On Sun, 2005-11-06 at 19:51 -0800, Greg Stein wrote:
> On Sun, Nov 06, 2005 at 10:15:24PM -0500, Daniel Berlin wrote:
> > Would that satisfy you?
> I wasn't ever *un*satisfied. I was responding to the notion of "trade
> off memory for speed" where nobody appeared to consider concurrency on
> the server which can cause a little bump to become overly large.
> In this concrete case, yeah: not a big deal. As you point out, a lot
> of "ifs". But that 12 meg number did stick out :-)
> > I believe we have more scalability issues you need to worry about with
> > serving 100 concurrent sessions than the size of the dirent cache.
> > Honestly, if you want to play the "oh, we need to serve 100 concurrent
> > sessions at once" game, here's some real data:
> Fair enough :-) ... and yeah, I think it is a concern, when you look
> at orgs like the ASF and KDE which have big SVN repositories.
> > oprofiling on the server with 20 concurrent sessions going shows that
> > most of the server time is being spent:
> > 1. md5'ing every single darn thing read from fsfs, every single time
> > it's read. I've since hardcoded this off in our fsfs, instead having it
> > do it in svnadmin verify. This was eating about 40% of the CPU time
> > spent per session on the server
> Interesting. With a good policy of running verify, this is a decent
> tradeoff. Maybe for the admins who know they're doing a good job of
> verify, they could disable the checksums? It's a bit worrisome,
> though, because of all the potential failure modes that an admin could
> find themselves in (they aren't as smart as they thought, cron broke,
> forgot to verify that new repos, etc).
At least on gcc.gnu.org, we have rdiff backups for these directories
going back a while.
Plus offsite backups, which verify that no prior revision file ever
changes (IE that rsync doesn't transfer anything for them). :)
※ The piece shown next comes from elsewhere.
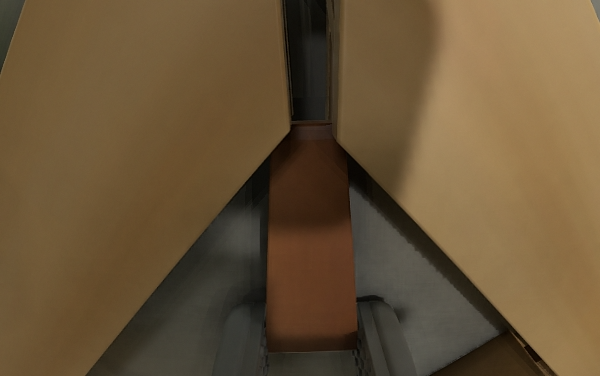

This actually does somewhat better than the checksums, because the
checksums only work when you read the revisions, so you'd need to be
vigilant about svnadmin verify anyway.
> > 2. svn_stream_readline to read the hash tables for directories and
> > revprops, again and again and again and again (still, because every
> > svnserve instance it). On gcc.gnu.org, this is actually cpu bound, but
> > still wastes about >20% of the cpu time per session, which is quite
> > high. When it *does* hit the disk, it's ridiculously slow, because it
> > uses a 1 byte buffer.
> Ouch. Time for that APR_UNBUFFERED patch, maybe? Or switch to a binary
> format for these instead? (e.g. len+value)
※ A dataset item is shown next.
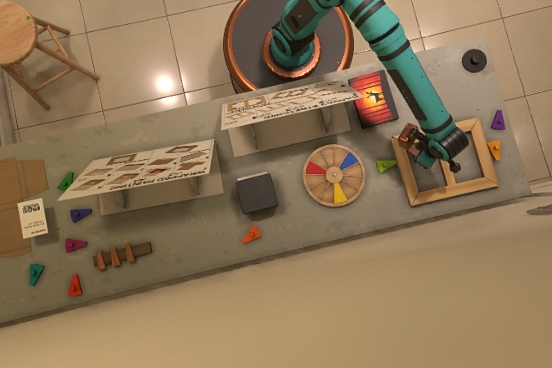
> > If you want to get the memory footprint down, and get better
> > performance, make it so we don't *have* to cache so much data to get any
> > kind of performance. Personally, i think it's somewhat funny that we
> > are spending most of the time processing revisions *hunting for newline
> > characters* in serialized hash tables
> hehe... agreed :-)
> > For 1.4, I think we need to do something about the serialized
> > hashtables.
> Sure sounds that way. There would be a positive impact on the client,
> too, but concurrency doesn't really matter as much there :-)
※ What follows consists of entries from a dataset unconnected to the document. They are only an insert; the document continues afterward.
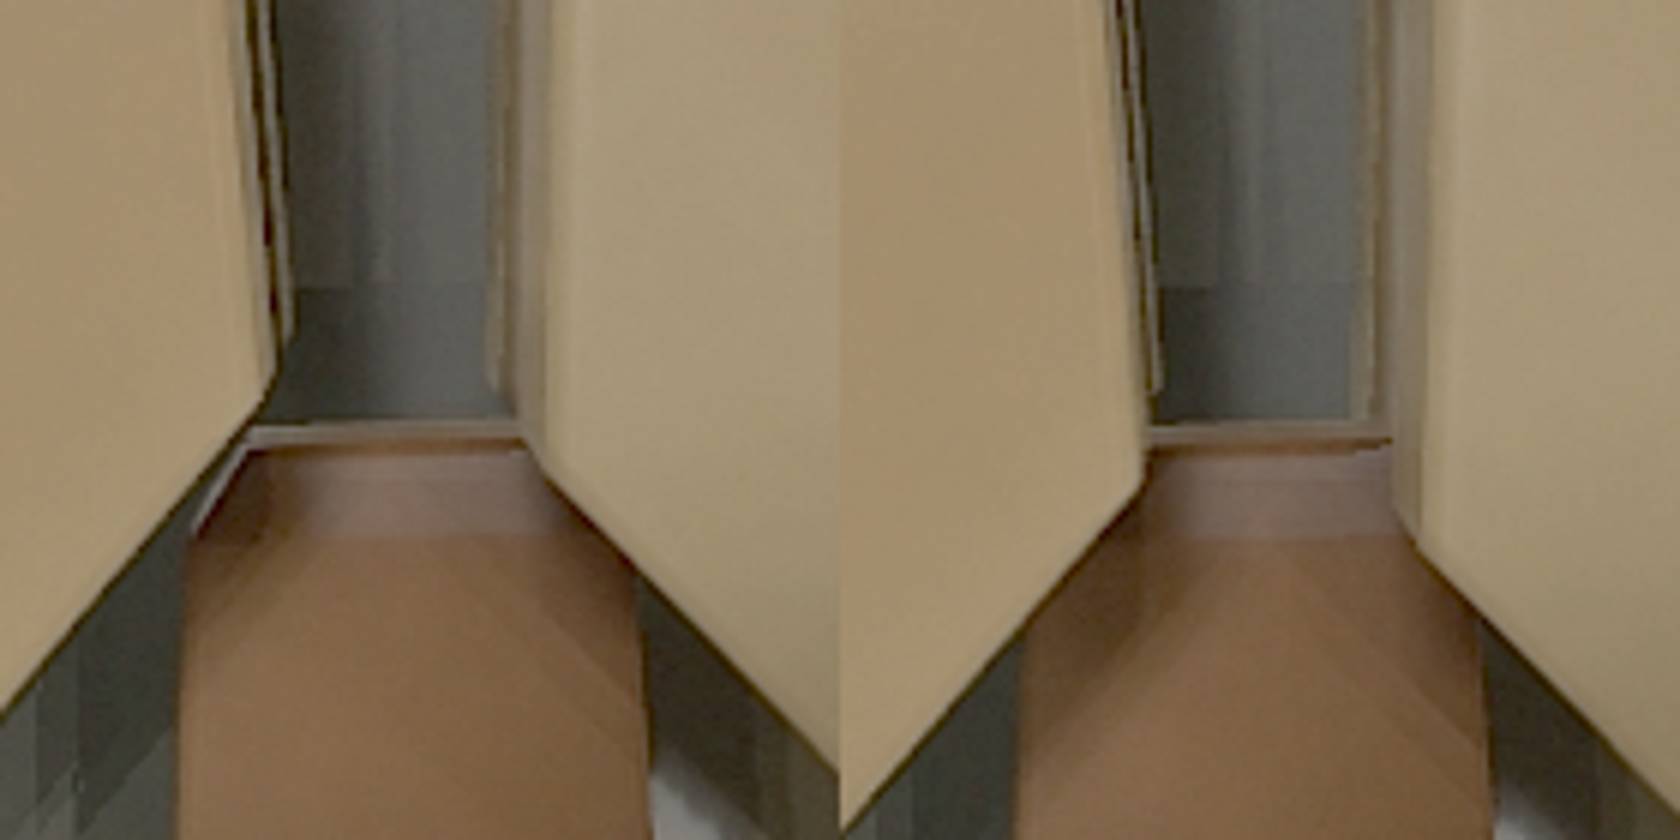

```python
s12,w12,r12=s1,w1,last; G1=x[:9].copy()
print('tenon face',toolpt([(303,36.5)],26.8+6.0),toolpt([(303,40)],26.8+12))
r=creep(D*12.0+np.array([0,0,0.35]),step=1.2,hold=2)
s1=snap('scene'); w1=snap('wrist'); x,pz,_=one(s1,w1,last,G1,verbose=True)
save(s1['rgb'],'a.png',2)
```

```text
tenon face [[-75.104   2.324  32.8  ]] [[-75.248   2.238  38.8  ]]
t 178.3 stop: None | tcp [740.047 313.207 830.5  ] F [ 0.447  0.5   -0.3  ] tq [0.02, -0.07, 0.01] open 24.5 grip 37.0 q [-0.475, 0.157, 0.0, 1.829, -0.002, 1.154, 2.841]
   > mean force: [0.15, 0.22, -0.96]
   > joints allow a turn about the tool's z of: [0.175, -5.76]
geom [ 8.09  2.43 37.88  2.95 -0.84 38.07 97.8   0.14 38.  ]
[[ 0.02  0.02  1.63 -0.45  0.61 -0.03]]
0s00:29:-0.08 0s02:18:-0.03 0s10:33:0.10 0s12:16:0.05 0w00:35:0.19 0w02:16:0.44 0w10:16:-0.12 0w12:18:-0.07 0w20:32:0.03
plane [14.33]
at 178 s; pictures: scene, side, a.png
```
Yeah. In addition, A lot of gcc people want to use svk (because it's
common to have 5-20 branches and trees checked out), and they are
running up against the repo side issues like this, too :)
> > Any of this will completely destroy any compatibility with the current
> > fsfs format, however.
> > Sadly, i'm not sure there *is* any way to keep compatibility while still
> > giving it the information to avoid svn_stream_readline.
> > (This was another reason i'm in favor of featurizing the fs. We'd just
> > set "hash3" so that we knew how the hashtables should be stored)
> Yup, it would break it, but I don't think that you can "featurize". An
> older SVN wouldn't know how to deal with the new/changed features, so
> it would be just as broken as if you rev'd the whole repository.
Yes, but once featurized, future svn's could keep that format without
too much trouble until you turn it off and enable "hash4" or "hash5".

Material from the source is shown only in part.